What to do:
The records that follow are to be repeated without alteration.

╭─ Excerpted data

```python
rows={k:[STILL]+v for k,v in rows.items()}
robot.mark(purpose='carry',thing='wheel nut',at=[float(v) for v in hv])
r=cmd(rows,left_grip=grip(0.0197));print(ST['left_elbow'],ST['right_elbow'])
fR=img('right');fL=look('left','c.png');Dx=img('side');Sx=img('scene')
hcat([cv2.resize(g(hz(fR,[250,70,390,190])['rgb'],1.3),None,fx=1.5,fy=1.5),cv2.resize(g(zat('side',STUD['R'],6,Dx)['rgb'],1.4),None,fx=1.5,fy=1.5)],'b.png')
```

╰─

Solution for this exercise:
```python
rows={k:[STILL]+v for k,v in rows.items()}
robot.mark(purpose='carry',thing='wheel nut',at=[float(v) for v in hv])
r=cmd(rows,left_grip=grip(0.0197));print(ST['left_elbow'],ST['right_elbow'])
fR=img('right');fL=look('left','c.png');Dx=img('side');Sx=img('scene')
hcat([cv2.resize(g(hz(fR,[250,70,390,190])['rgb'],1.3),None,fx=1.5,fy=1.5),cv2.resize(g(zat('side',STUD['R'],6,Dx)['rgb'],1.4),None,fx=1.5,fy=1.5)],'b.png')
```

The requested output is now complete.